Mathematical induction and Stirling numbers I want to find a formula for the following series 
$$ \sum_{i=1}^m {m \choose i} i! S(n,i)$$
Where $S(n,m)$ is the Stirling numbers of the second kind.
Now I evaluated this series at $m=1,2,3$
for $m=1$ we have $${1 \choose 1}S(n,1) = m$$ because $S(n,1) = 1 = 1^n$
for $m=2$ we have $${2 \choose 1}1! S(n,1) + {2 \choose 2}2! S(n,2) = 2 + 2(2^{n-1} -1)= 2 + 2^n - 2= 2^n$$ 
for $m=3$ we have $${3 \choose 1}1! S(n,1) + {3 \choose 2}2! S(n,2) + {3 \choose 3} 3! S(n,3) = 3 + 3.2!(2^{n-1}-1) + 3! \times \frac{1}{6} \times (3^n - 3\times2^n +3) = 3^n$$
And now I see a pattern which is $m^n$.
Now I want to prove that I have the right patten, So I proceed by induction, Clearly It works for the base case as I did it already.
Now assume it works for $m=k$, and so we assume that $\sum_{i=1}^k {k \choose i} i! S(n,i) = k ^n$, we now want to prove it works for $k+1$ that is, we want to show that $$\sum_{i=1}^{k+1} {k+1 \choose i} i! S(n,i) = (k+1) ^n$$ but I am wondering where to proceed from here. Any suggestions ?
I feel like we should use pascal's triangle on ${k+1 \choose i}$ and so we have ${k+1 \choose i} = {k \choose i} + {k \choose i-1}$
and so we now need to prove that  $$\sum_{i=1}^{k} \big({k \choose i} + {k \choose i-1} \big) i! S(n,i) = (k+1) ^n$$
Am I right there ?
And then we can break this into two separate sums, so now we need to prove that $$\sum_{i=1}^{k} {k \choose i}i! S(n,i) + \sum_{i=1}^{k} {k \choose i-1}  i! S(n,i) = (k+1) ^n$$
Now by our hypothesis we assumed that $\sum_{i=1}^{k} {k \choose i}i! S(n,i) = k^n$ and now we need to evaluate $\sum_{i=1}^{k} {k \choose i-1}  i! S(n,i)$, But the first term in this sum is $1$ because we have ${k \choose 0} 1! S(n,1) = 1$ and then we have $\sum_{i=2}^{k} {k \choose i-1}  i! S(n,i)$ which is basically same like $\sum_{i=2}^{k} {k \choose i-1}  i! S(n,i)$ and this is the same like $\sum_{i=1}^{k} {k \choose i}  i! S(n,i)$ minus the last term ${k \choose k}k! S(n,k)$ but then I get stuck here.
Any suggestions ?
and then we 
 A: Suppose we seek to evaluate
$$\sum_{q=1}^m {m\choose q}\times q!\times {n\brace q}.$$
We can include $q=0$ here because the Stirling number is zero then.

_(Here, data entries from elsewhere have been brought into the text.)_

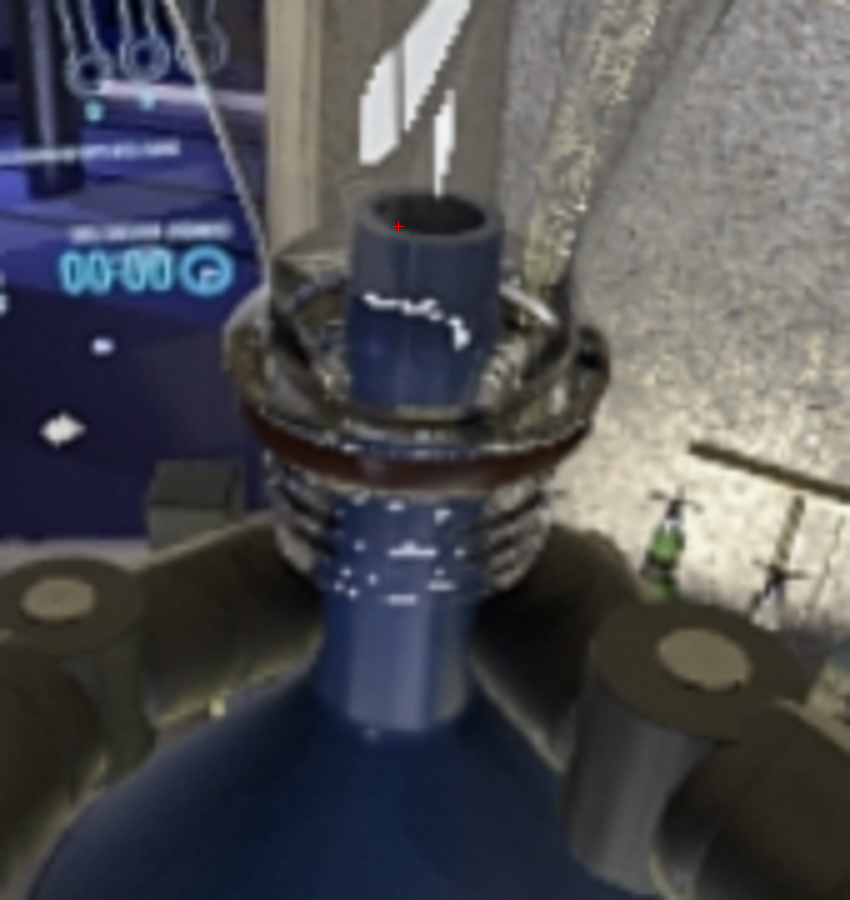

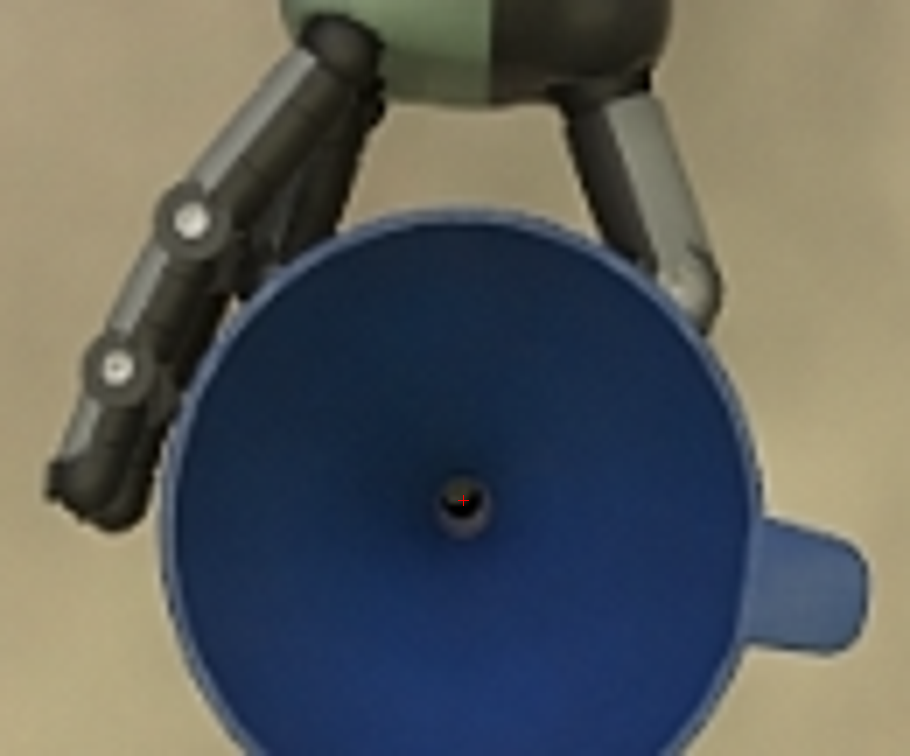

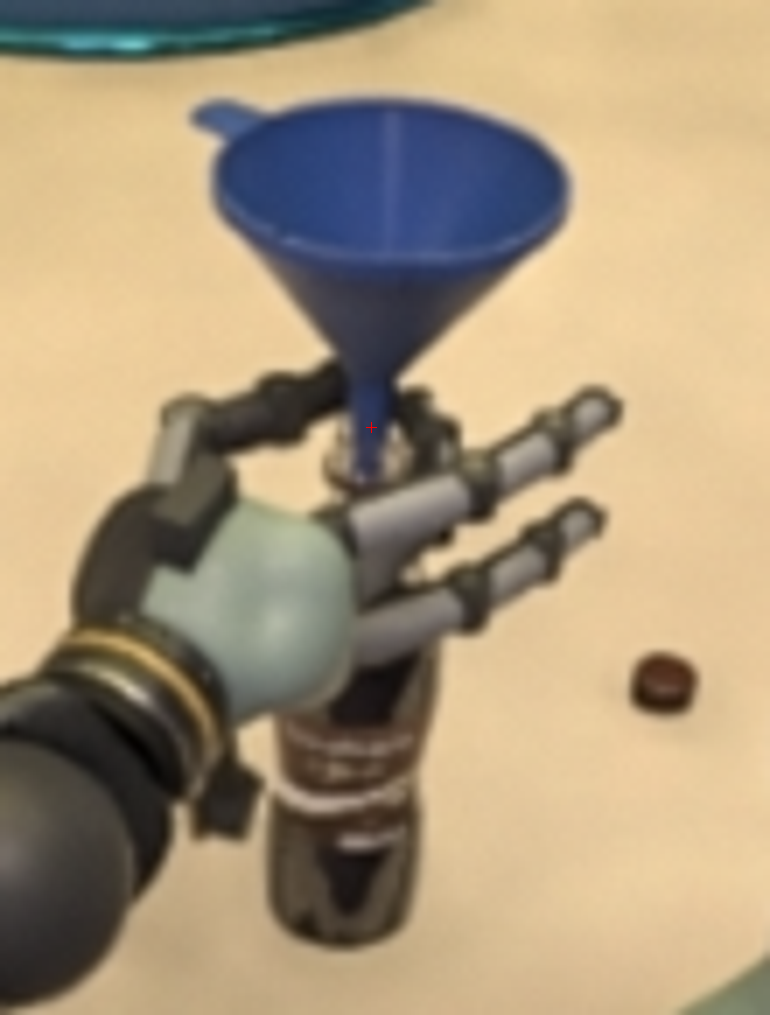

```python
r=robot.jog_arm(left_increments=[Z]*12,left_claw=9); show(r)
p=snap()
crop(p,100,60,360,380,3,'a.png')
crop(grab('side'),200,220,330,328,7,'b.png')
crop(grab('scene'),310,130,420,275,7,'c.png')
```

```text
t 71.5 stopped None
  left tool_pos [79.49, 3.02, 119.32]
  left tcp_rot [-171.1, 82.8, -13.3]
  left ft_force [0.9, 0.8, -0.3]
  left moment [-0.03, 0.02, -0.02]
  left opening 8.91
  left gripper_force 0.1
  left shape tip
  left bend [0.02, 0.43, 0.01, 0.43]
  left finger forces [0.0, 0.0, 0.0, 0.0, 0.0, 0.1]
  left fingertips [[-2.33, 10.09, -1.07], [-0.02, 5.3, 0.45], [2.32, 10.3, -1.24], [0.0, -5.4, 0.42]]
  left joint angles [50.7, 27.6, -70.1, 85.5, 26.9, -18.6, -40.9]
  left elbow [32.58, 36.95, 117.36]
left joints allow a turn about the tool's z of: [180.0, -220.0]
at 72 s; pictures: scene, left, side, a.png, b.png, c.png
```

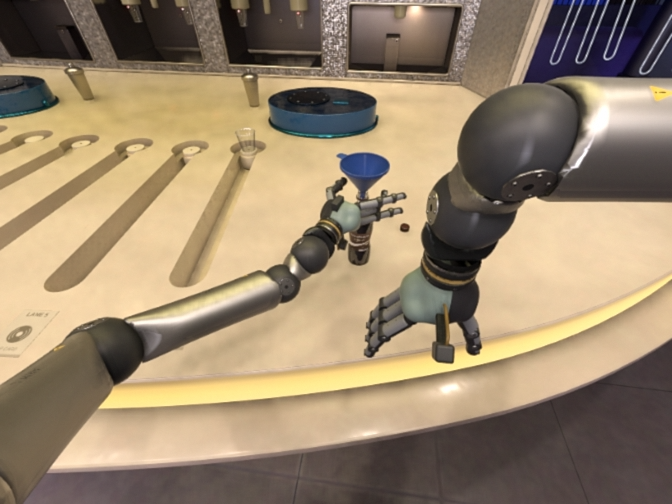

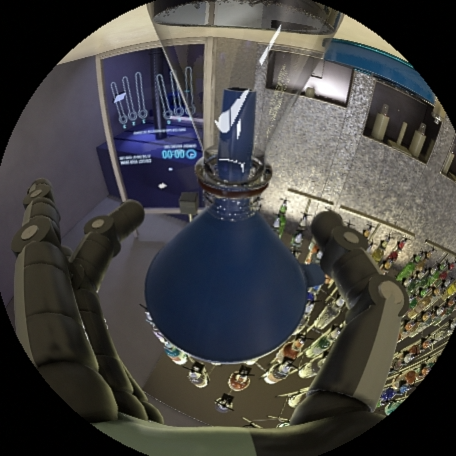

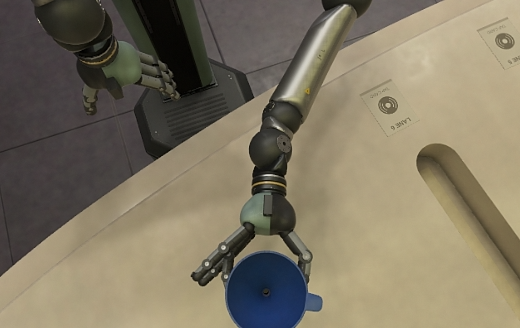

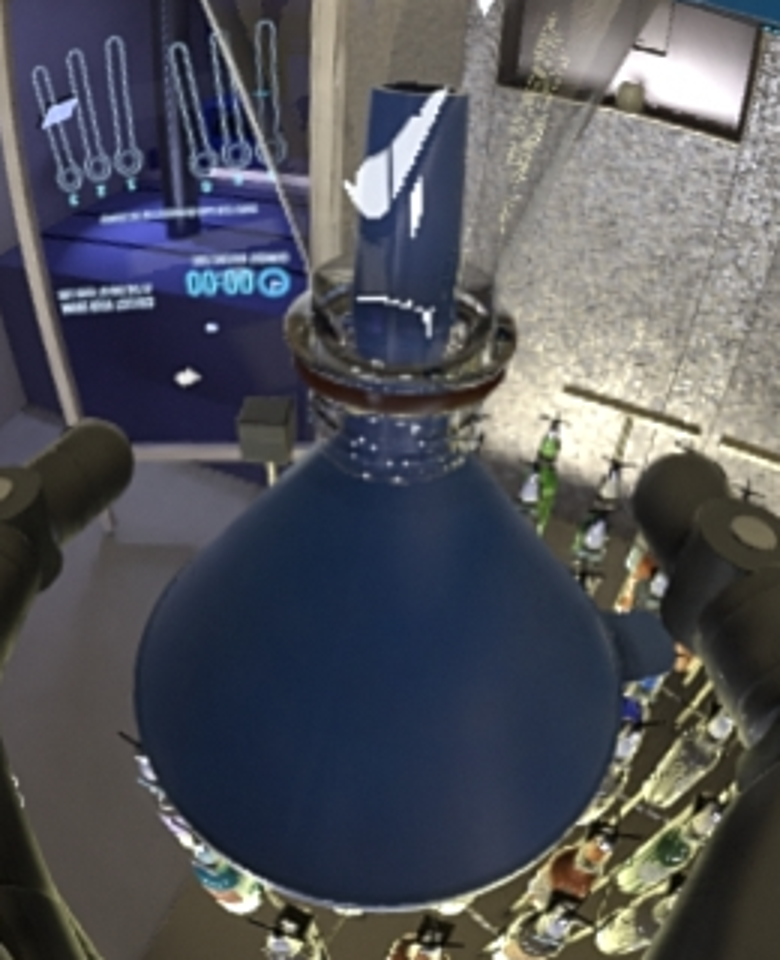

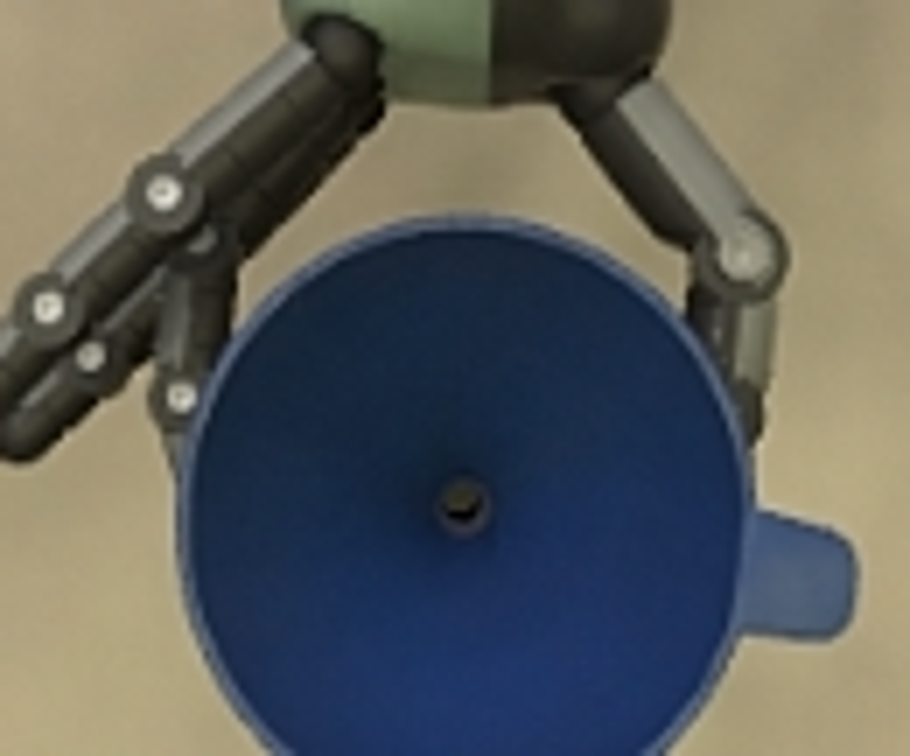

Now the species of set partitions is given by
$$\mathfrak{P}(\mathcal{U}\mathfrak{P}_{\ge 1}(\mathcal{Z}))$$
which gives the generating function
$$\exp(u(\exp(z)-1))$$
and hence
$${n\brace q} = n! [z^n] \frac{(\exp(z)-1)^q}{q!}.$$
Substitute this into the sum to get
$$n! [z^n] \sum_{q=0}^m {m\choose q} \times q!\times \frac{(\exp(z)-1)^q}{q!}
\\= n! [z^n] \sum_{q=0}^m {m\choose q} (\exp(z)-1)^q 
 = n! [z^n] \exp(mz) = m^n.$$
A: You don't need an induction but a combinatorial argument. Take two sets $E$ and $F$ of cardinal $n$ and $m$ respectively. Set $X$ the set of functions of $E$ in $F$. Try to show that the sum you have is the cardinal of $X$. 
Indeed to any function $f:E\rightarrow F$ you can associate its image $A:=f(E)$. Now the number of functions $f:E\rightarrow F$ that has for image $A$ is exactly $|A|!\times S(n,|A|)$.  
Dividing $X$ by the different images that the function can have you get :
$$|X|=\sum_{i=1}^m\begin{pmatrix}m\\i\end{pmatrix}i!S(n,i)$$
Now, clearly $|X|=m^n$ so you have your equality.